I wrote this article series in five parts over two months during early 2017 when there was much discussion of what was termed “value-based care.” This series examines risk adjustment and the role it can play in such systems.
By Will Stabler
First published on March 6, 2017
Since the beginning of this series I have emphasized that the goal of effective risk adjustment systems is ensuring plans are accurately and fully reimbursed for the risk inherent in their populations. For every lofty goal there are obstacles. In achieving accurate risk adjustment results there are two main issues where plans fall short: not properly identifying the illness burden of the population, and not closely monitoring and managing their data submissions.

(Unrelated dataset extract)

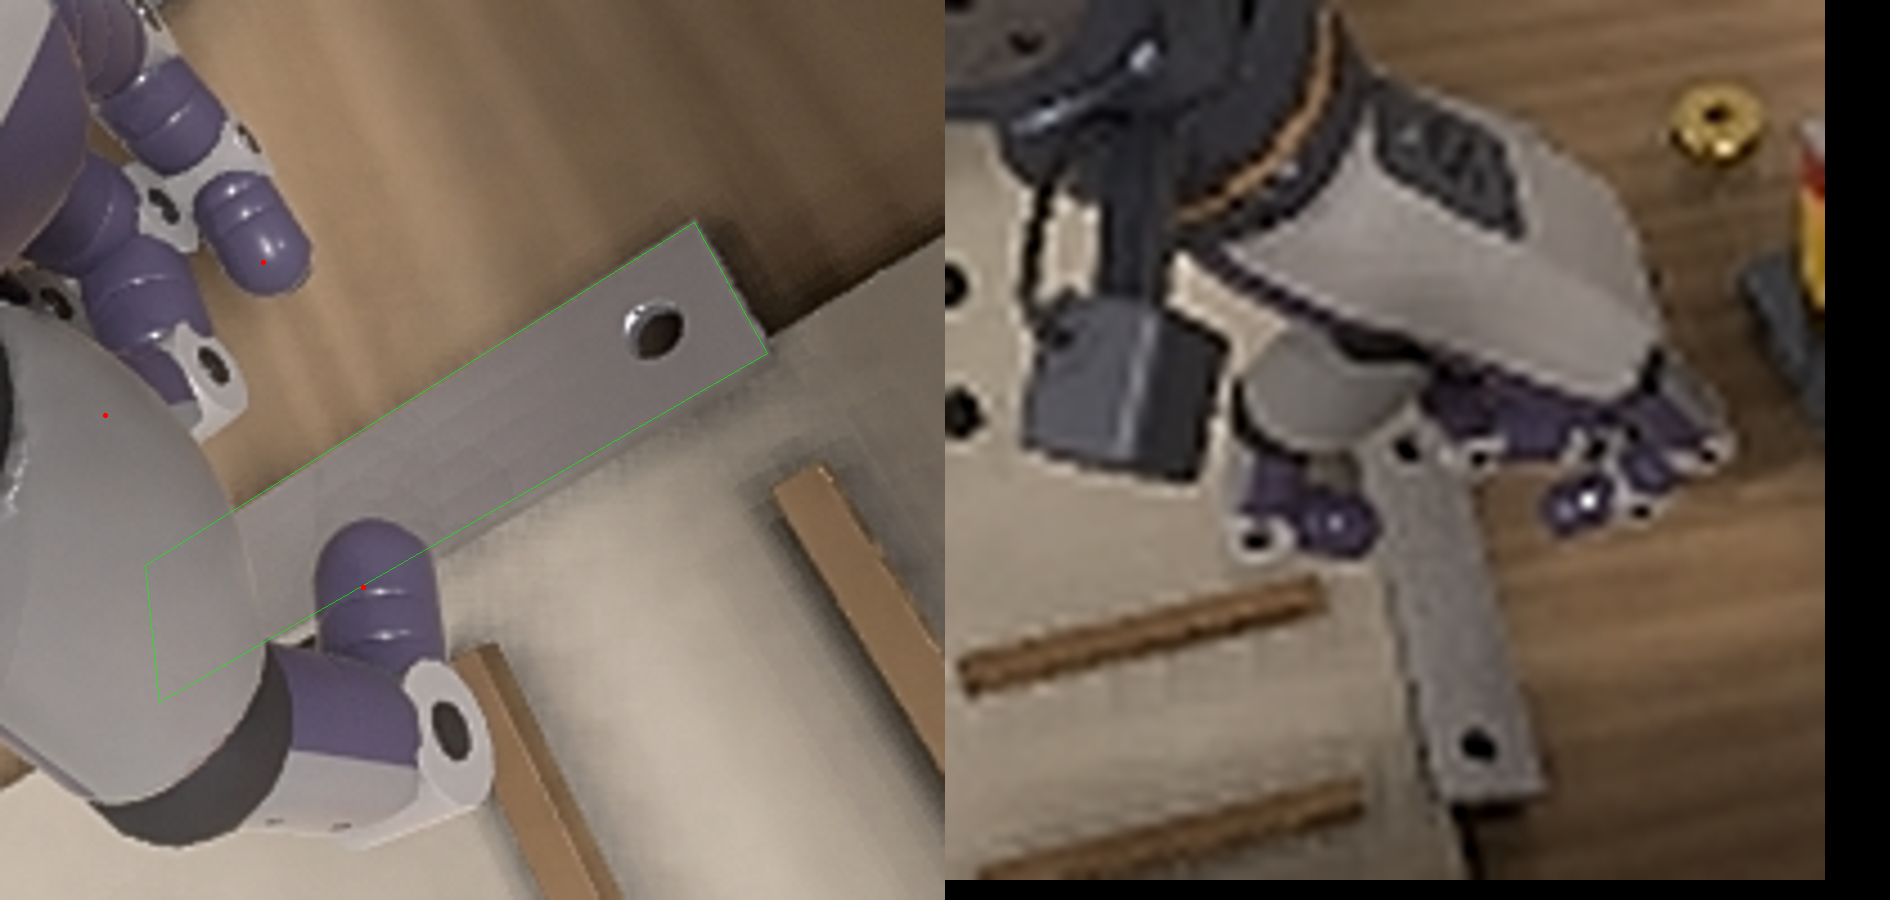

It’s a quality and process improvement challenge, and the answer is simple, right? You just need a bigger and better system for collecting and processing data. Whether your quality improvement process is initiated with a clinical, financial, administrative, IT or leadership angle, there is always a lot of data that needs to be collected and processed, and it needs to be done without error.
Not so fast.
Yes, well-functioning data management systems are vital to your success, but in the case of efficient risk adjustment, the system has to operate in the context of its strengths and weaknesses. As in any quality improvement project in healthcare, the people aspect is the most important to improving the system. And the most important part of the people aspect is who you involve. Everything flows from there. Every “missing person” who should be involved, but who is left out of the process, becomes a lost opportunity to substantially improve risk adjustment efficiency and effectiveness.
In the previous article I touched on the need for a holistic, team approach among plans and providers for adjusting risk. This includes conducting prospective and retrospective review, complying with regulatory requirements and acquiring and managing data more efficiently.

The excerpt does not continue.